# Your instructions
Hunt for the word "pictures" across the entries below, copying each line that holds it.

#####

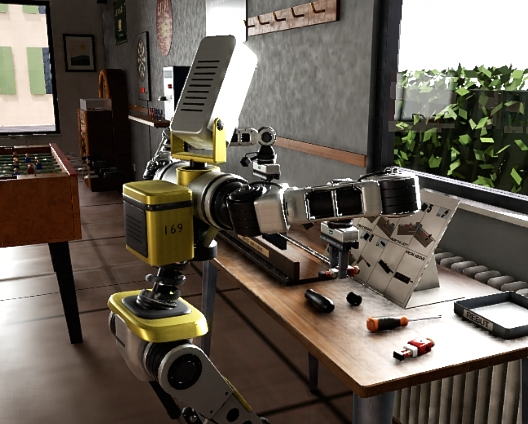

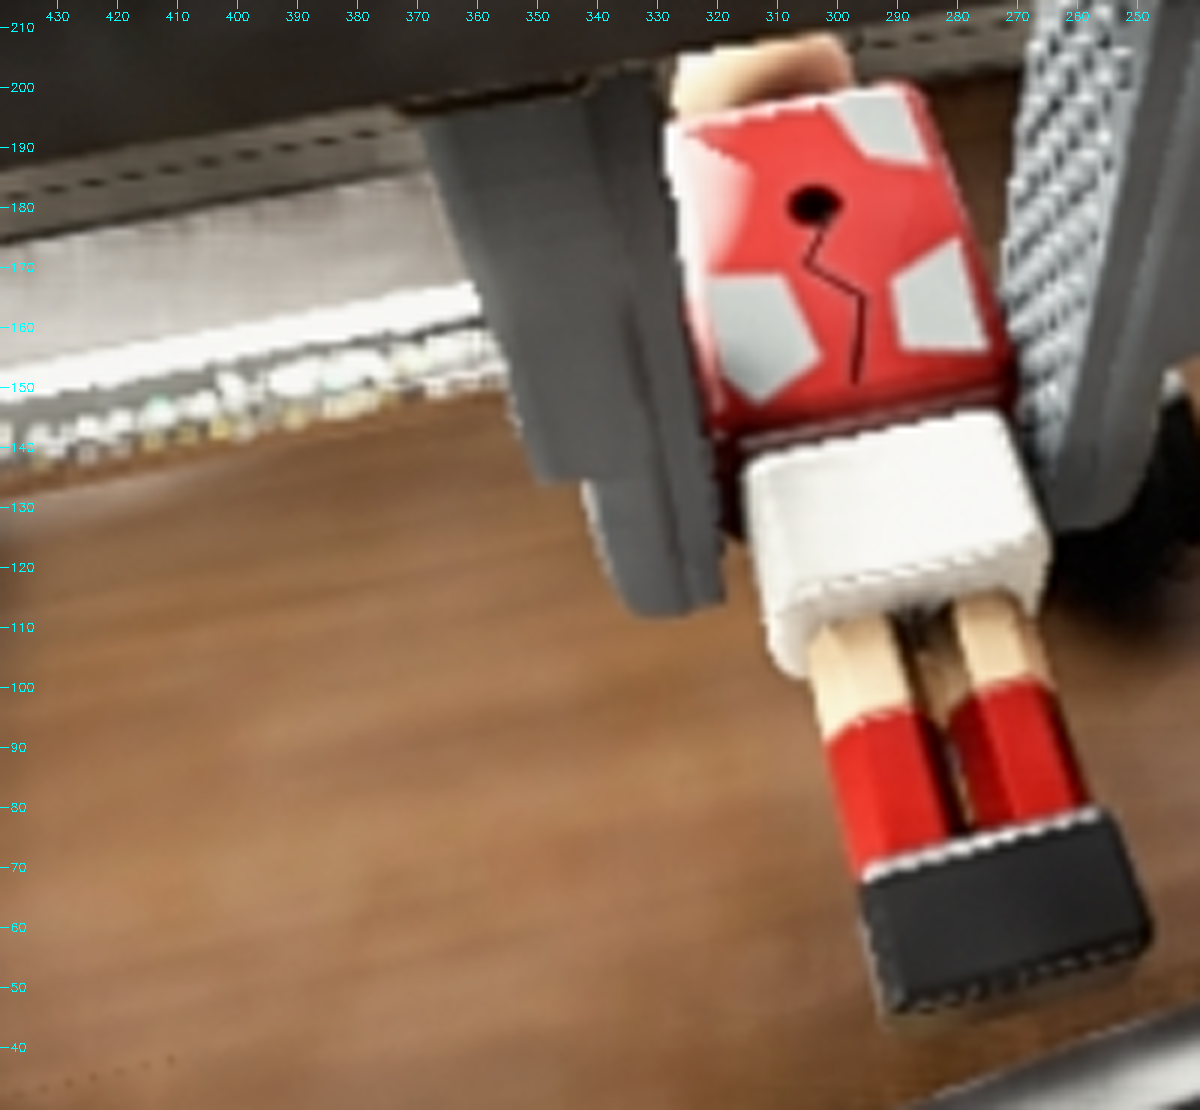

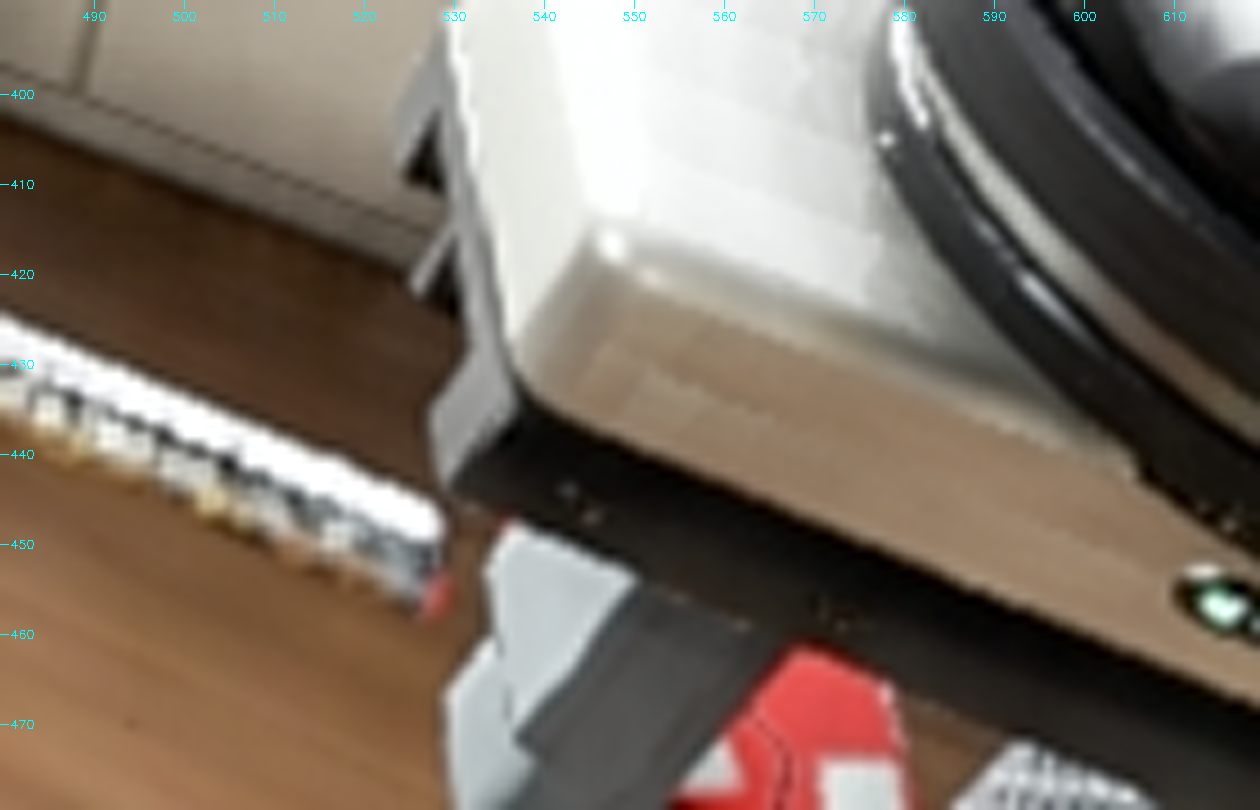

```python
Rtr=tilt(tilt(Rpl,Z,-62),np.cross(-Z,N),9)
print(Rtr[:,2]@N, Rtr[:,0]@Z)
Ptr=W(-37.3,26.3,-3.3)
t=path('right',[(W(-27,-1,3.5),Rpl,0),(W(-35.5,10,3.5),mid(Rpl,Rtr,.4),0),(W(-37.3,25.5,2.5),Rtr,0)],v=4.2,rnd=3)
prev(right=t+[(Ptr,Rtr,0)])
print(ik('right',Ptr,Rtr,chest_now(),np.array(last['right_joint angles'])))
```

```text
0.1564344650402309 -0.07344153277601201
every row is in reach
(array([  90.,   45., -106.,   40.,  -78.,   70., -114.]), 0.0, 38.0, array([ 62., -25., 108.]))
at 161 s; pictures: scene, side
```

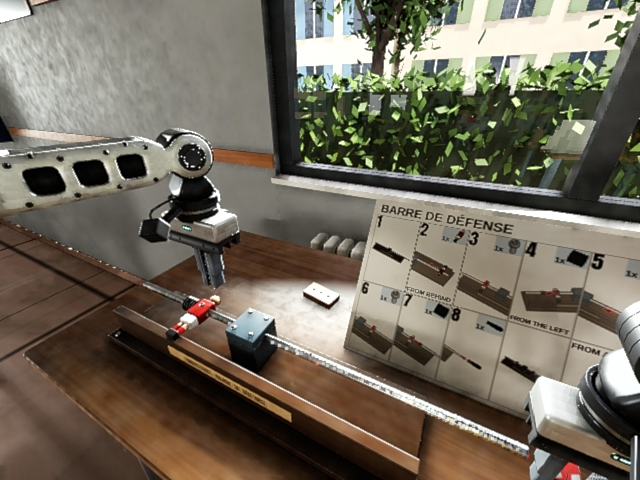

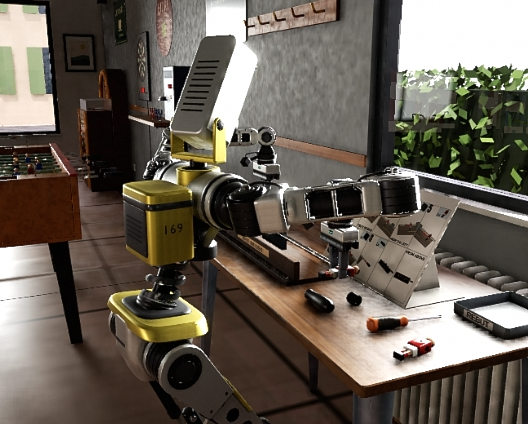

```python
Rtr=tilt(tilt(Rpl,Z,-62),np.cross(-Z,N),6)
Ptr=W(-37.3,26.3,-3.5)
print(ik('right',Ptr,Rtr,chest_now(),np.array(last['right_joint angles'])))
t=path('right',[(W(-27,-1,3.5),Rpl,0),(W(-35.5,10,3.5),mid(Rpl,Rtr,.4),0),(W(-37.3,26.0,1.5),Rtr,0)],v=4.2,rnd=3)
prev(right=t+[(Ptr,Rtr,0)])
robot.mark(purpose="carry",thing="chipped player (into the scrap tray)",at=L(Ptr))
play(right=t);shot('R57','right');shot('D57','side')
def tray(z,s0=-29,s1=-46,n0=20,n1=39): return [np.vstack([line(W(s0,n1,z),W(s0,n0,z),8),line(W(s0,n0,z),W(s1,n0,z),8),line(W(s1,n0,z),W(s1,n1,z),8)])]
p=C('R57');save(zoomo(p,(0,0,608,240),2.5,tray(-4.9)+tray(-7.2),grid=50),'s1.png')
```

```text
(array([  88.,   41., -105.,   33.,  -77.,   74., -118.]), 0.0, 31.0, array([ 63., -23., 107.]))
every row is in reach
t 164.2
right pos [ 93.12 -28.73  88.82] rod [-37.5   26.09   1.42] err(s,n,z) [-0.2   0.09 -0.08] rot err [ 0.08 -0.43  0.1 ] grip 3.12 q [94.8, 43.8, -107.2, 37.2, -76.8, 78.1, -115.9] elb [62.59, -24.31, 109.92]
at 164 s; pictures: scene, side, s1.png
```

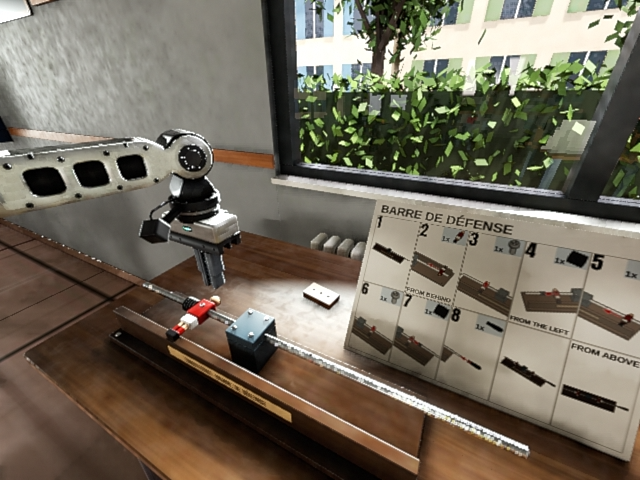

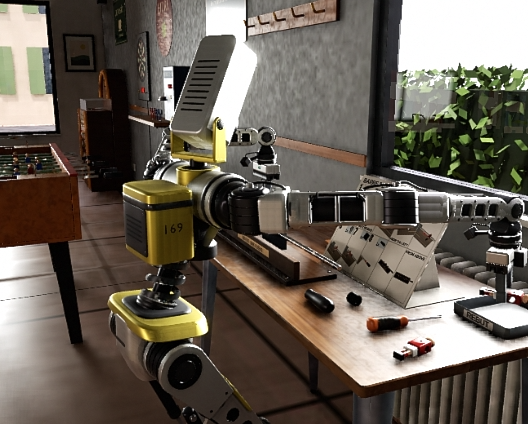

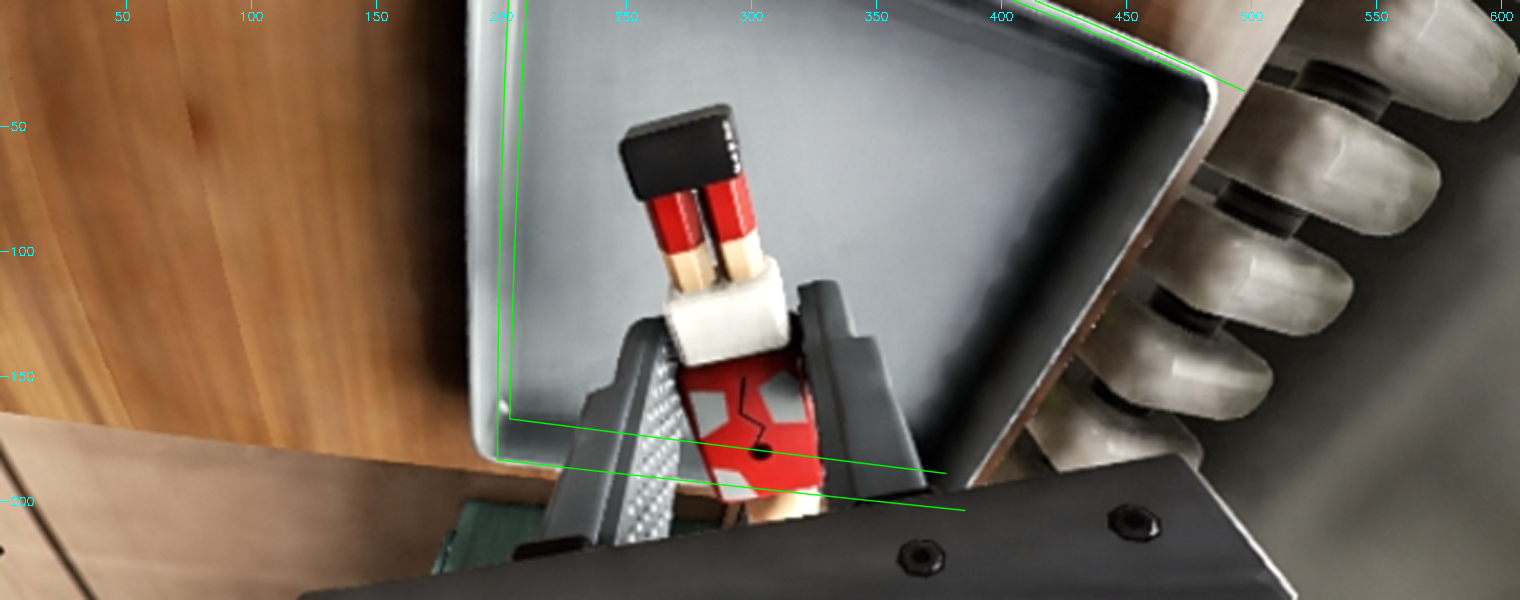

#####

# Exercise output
at 161 s; pictures: scene, side
at 164 s; pictures: scene, side, s1.png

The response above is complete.